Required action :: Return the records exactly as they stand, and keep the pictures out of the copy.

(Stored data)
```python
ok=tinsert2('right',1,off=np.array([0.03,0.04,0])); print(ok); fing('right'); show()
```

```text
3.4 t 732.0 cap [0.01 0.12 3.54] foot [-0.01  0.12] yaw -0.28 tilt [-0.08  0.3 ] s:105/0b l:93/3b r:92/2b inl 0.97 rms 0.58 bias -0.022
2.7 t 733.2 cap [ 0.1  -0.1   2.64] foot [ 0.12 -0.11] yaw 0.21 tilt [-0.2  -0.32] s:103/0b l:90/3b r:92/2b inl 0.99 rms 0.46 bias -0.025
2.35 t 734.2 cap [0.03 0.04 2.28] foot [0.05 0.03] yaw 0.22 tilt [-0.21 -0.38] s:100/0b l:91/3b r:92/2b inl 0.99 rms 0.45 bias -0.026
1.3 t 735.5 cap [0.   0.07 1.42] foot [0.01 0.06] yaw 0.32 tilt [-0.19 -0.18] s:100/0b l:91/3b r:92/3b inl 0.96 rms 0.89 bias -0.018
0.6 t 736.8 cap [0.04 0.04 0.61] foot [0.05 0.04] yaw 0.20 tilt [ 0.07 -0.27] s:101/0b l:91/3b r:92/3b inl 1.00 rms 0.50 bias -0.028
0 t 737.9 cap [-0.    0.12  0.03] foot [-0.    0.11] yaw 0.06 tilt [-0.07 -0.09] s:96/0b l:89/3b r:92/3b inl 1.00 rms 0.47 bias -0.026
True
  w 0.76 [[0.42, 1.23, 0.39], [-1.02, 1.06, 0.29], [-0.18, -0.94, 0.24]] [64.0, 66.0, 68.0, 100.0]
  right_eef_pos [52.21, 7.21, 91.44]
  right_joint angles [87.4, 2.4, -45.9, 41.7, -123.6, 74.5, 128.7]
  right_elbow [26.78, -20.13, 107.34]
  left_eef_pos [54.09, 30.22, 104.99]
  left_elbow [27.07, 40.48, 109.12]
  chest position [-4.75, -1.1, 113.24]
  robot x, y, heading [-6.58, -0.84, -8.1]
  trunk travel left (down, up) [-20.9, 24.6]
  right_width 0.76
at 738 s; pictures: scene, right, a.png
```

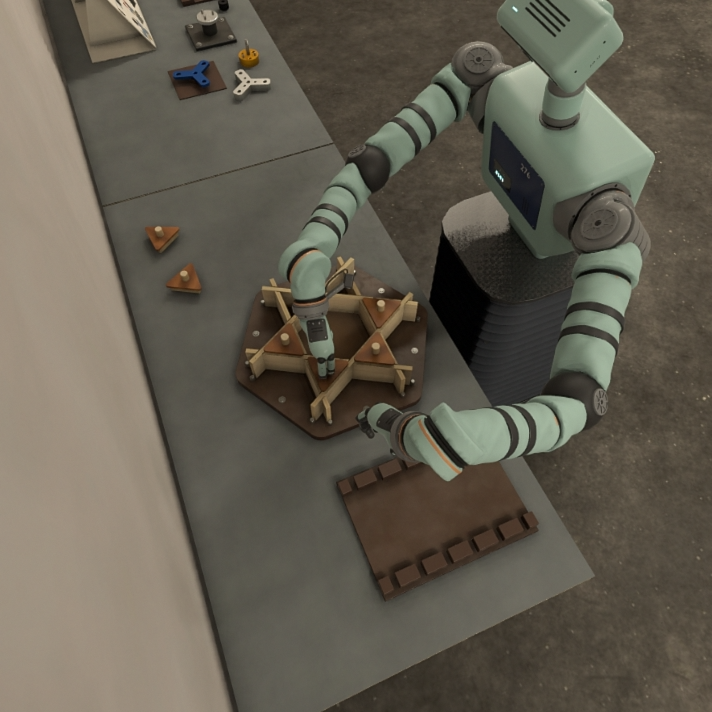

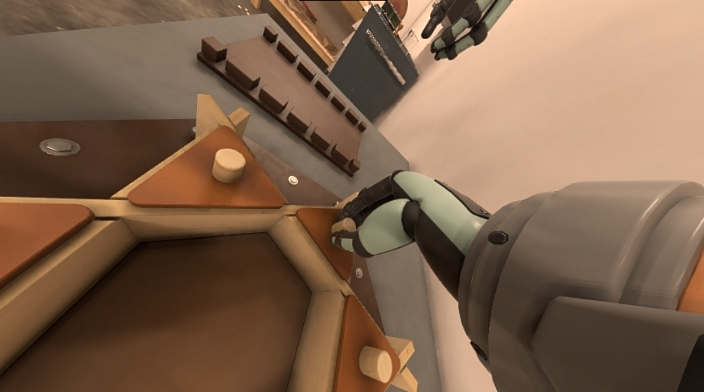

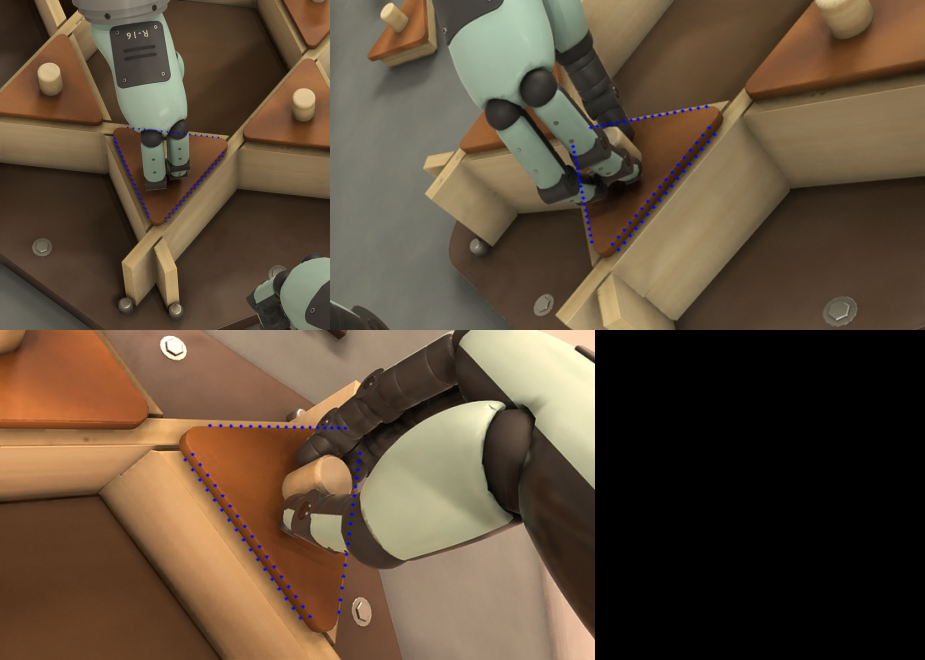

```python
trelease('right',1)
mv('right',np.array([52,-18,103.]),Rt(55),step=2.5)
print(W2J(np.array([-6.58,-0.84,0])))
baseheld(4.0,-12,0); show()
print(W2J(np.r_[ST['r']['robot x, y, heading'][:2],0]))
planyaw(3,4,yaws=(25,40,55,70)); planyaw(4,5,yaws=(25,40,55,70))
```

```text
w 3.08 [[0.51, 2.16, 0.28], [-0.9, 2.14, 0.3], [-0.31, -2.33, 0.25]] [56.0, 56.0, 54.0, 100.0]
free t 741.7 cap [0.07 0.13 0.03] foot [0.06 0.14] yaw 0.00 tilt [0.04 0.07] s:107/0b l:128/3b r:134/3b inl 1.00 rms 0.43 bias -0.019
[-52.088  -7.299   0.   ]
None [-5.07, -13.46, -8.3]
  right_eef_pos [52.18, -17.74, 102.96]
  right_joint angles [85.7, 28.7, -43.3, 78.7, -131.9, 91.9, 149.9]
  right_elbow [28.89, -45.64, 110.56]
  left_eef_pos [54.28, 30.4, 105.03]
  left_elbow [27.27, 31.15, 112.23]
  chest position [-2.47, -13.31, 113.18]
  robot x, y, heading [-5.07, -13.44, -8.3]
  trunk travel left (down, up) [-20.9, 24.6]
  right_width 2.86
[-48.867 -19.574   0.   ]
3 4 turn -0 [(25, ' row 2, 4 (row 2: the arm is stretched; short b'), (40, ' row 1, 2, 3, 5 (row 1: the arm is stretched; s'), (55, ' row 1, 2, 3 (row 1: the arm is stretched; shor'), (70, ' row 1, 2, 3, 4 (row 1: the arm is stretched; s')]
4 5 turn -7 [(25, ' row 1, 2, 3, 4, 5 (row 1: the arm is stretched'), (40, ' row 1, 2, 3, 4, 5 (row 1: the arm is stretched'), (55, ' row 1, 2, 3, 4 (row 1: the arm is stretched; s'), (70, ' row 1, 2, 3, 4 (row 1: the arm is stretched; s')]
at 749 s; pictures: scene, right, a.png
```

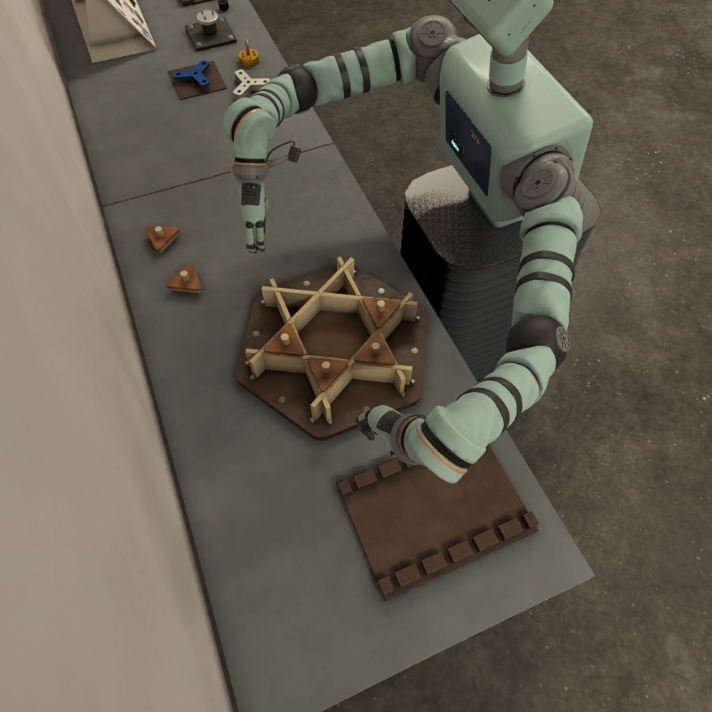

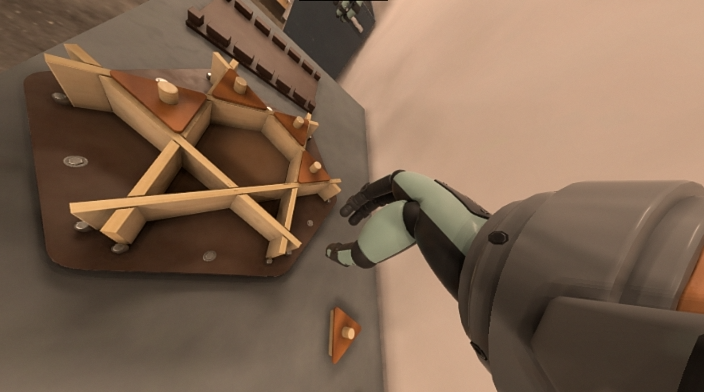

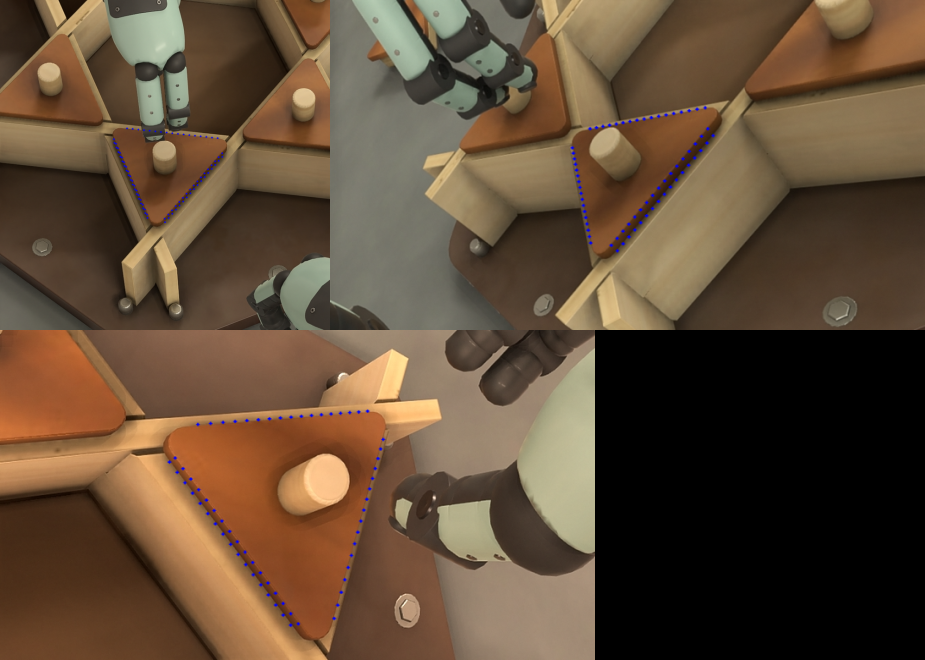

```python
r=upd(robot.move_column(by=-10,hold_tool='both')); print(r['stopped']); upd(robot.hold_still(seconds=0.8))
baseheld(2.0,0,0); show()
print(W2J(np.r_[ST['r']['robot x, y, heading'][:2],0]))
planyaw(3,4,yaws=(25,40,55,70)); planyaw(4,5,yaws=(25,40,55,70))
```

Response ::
```python
ok=tinsert2('right',1,off=np.array([0.03,0.04,0])); print(ok); fing('right'); show()
```

```text
3.4 t 732.0 cap [0.01 0.12 3.54] foot [-0.01  0.12] yaw -0.28 tilt [-0.08  0.3 ] s:105/0b l:93/3b r:92/2b inl 0.97 rms 0.58 bias -0.022
2.7 t 733.2 cap [ 0.1  -0.1   2.64] foot [ 0.12 -0.11] yaw 0.21 tilt [-0.2  -0.32] s:103/0b l:90/3b r:92/2b inl 0.99 rms 0.46 bias -0.025
2.35 t 734.2 cap [0.03 0.04 2.28] foot [0.05 0.03] yaw 0.22 tilt [-0.21 -0.38] s:100/0b l:91/3b r:92/2b inl 0.99 rms 0.45 bias -0.026
1.3 t 735.5 cap [0.   0.07 1.42] foot [0.01 0.06] yaw 0.32 tilt [-0.19 -0.18] s:100/0b l:91/3b r:92/3b inl 0.96 rms 0.89 bias -0.018
0.6 t 736.8 cap [0.04 0.04 0.61] foot [0.05 0.04] yaw 0.20 tilt [ 0.07 -0.27] s:101/0b l:91/3b r:92/3b inl 1.00 rms 0.50 bias -0.028
0 t 737.9 cap [-0.    0.12  0.03] foot [-0.    0.11] yaw 0.06 tilt [-0.07 -0.09] s:96/0b l:89/3b r:92/3b inl 1.00 rms 0.47 bias -0.026
True
  w 0.76 [[0.42, 1.23, 0.39], [-1.02, 1.06, 0.29], [-0.18, -0.94, 0.24]] [64.0, 66.0, 68.0, 100.0]
  right_eef_pos [52.21, 7.21, 91.44]
  right_joint angles [87.4, 2.4, -45.9, 41.7, -123.6, 74.5, 128.7]
  right_elbow [26.78, -20.13, 107.34]
  left_eef_pos [54.09, 30.22, 104.99]
  left_elbow [27.07, 40.48, 109.12]
  chest position [-4.75, -1.1, 113.24]
  robot x, y, heading [-6.58, -0.84, -8.1]
  trunk travel left (down, up) [-20.9, 24.6]
  right_width 0.76
at 738 s; pictures: scene, right, a.png
```




```python
trelease('right',1)
mv('right',np.array([52,-18,103.]),Rt(55),step=2.5)
print(W2J(np.array([-6.58,-0.84,0])))
baseheld(4.0,-12,0); show()
print(W2J(np.r_[ST['r']['robot x, y, heading'][:2],0]))
planyaw(3,4,yaws=(25,40,55,70)); planyaw(4,5,yaws=(25,40,55,70))
```

```text
w 3.08 [[0.51, 2.16, 0.28], [-0.9, 2.14, 0.3], [-0.31, -2.33, 0.25]] [56.0, 56.0, 54.0, 100.0]
free t 741.7 cap [0.07 0.13 0.03] foot [0.06 0.14] yaw 0.00 tilt [0.04 0.07] s:107/0b l:128/3b r:134/3b inl 1.00 rms 0.43 bias -0.019
[-52.088  -7.299   0.   ]
None [-5.07, -13.46, -8.3]
  right_eef_pos [52.18, -17.74, 102.96]
  right_joint angles [85.7, 28.7, -43.3, 78.7, -131.9, 91.9, 149.9]
  right_elbow [28.89, -45.64, 110.56]
  left_eef_pos [54.28, 30.4, 105.03]
  left_elbow [27.27, 31.15, 112.23]
  chest position [-2.47, -13.31, 113.18]
  robot x, y, heading [-5.07, -13.44, -8.3]
  trunk travel left (down, up) [-20.9, 24.6]
  right_width 2.86
[-48.867 -19.574   0.   ]
3 4 turn -0 [(25, ' row 2, 4 (row 2: the arm is stretched; short b'), (40, ' row 1, 2, 3, 5 (row 1: the arm is stretched; s'), (55, ' row 1, 2, 3 (row 1: the arm is stretched; shor'), (70, ' row 1, 2, 3, 4 (row 1: the arm is stretched; s')]
4 5 turn -7 [(25, ' row 1, 2, 3, 4, 5 (row 1: the arm is stretched'), (40, ' row 1, 2, 3, 4, 5 (row 1: the arm is stretched'), (55, ' row 1, 2, 3, 4 (row 1: the arm is stretched; s'), (70, ' row 1, 2, 3, 4 (row 1: the arm is stretched; s')]
at 749 s; pictures: scene, right, a.png
```




```python
r=upd(robot.move_column(by=-10,hold_tool='both')); print(r['stopped']); upd(robot.hold_still(seconds=0.8))
baseheld(2.0,0,0); show()
print(W2J(np.r_[ST['r']['robot x, y, heading'][:2],0]))
planyaw(3,4,yaws=(25,40,55,70)); planyaw(4,5,yaws=(25,40,55,70))
```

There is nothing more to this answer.